The women I interviewed described remarkably similar stories of adjustment to the news of their child’s disability; familiar stories of disappointment and compromised dreams, gradually replaced by hopefulness and a realization that life continues “normally” and “ordinarily”.  The salience of the label of Down syndrome was greatly reduced or as one woman said “You don’t wake up every morning thinking “Oh my God, he’s got Down syndrome”.

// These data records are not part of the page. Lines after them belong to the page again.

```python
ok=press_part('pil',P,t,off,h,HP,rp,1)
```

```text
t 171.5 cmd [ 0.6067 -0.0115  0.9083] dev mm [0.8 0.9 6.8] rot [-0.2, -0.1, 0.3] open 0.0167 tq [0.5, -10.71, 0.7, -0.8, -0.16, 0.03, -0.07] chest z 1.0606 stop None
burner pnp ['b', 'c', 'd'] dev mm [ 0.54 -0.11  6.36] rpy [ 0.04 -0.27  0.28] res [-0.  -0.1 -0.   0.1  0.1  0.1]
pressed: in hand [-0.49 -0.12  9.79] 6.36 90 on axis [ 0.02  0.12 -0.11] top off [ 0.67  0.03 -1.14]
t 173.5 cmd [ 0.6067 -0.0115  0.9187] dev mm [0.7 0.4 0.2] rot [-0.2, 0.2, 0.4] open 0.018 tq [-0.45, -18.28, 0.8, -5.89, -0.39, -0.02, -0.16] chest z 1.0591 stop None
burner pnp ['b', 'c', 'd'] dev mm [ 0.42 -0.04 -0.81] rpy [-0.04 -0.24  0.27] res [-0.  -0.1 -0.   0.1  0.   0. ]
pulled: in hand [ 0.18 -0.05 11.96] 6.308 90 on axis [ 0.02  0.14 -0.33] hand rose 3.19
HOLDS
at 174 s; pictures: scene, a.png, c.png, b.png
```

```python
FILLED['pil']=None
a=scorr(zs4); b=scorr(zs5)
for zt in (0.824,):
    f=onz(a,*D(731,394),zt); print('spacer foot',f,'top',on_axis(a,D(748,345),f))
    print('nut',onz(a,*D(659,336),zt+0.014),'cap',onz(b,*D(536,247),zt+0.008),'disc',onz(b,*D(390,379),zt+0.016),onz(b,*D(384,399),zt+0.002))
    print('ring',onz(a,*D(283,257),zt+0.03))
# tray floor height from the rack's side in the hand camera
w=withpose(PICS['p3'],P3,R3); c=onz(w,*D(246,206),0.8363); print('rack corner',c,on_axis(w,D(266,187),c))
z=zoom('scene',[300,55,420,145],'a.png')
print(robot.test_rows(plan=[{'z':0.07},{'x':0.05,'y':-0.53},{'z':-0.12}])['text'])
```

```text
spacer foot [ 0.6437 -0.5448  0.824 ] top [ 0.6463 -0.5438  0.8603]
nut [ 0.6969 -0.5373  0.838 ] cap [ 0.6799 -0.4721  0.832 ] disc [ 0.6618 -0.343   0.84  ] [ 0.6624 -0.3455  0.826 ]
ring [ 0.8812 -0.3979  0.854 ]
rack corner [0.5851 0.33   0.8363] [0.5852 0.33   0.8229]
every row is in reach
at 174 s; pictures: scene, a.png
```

“He must have only been hours old and I remember looking at him and thinking and it broke my heart and I thought to myself no-one’s ever going to fall in love with him ... What a ridiculous thought, ‘cause I had”.

Many mothers had vivid recollections of their early fears.  It is likely that these fears are similar to those experienced by women receiving a positive diagnosis prenatally.

“I knew immediately I had to arrange a termination.  Looking at my son, he’s my main reason...He needs my attention.  He doesn’t need a little sister who’s going to be a vegetable for the rest of her life”. (Woman explaining her decision to terminate a pregnancy following a diagnosis of Down syndrome. The Australian Magazine, January 20-21, 1996).

From their present standpoint, the participants described their initial expectations as foolish, rooted in ignorance and based on a skewed expectation that their life would be irrevocably changed in negative ways.

“I mean life is completely different having a Down’s kid...but it’s full of so much fun and joy that it’s...it’s just different”.

Is women’s reproductive autonomy enhanced by prenatal testing?

Routine testing can be difficult to decline and so can diminish (rather than enhance) autonomous choice.  Many feminists have critiqued prenatal testing on the grounds that prenatal testing regimes contribute to the medicalisation of pregnancy and actually diminish women’s control over their own bodies.  Additionally many have recognized that decision-making often occurs without adequate knowledge of the purpose of the testing or about the conditions for which testing is conducted (Ginsburg and Rapp 1999).  Two women who had amniocentesis following ultrasound findings were not told the miscarriage risk of the procedure.  Sally related that the test was described as absolutely standard and presented as no more serious than having a urine test, “Why wouldn’t you want it?”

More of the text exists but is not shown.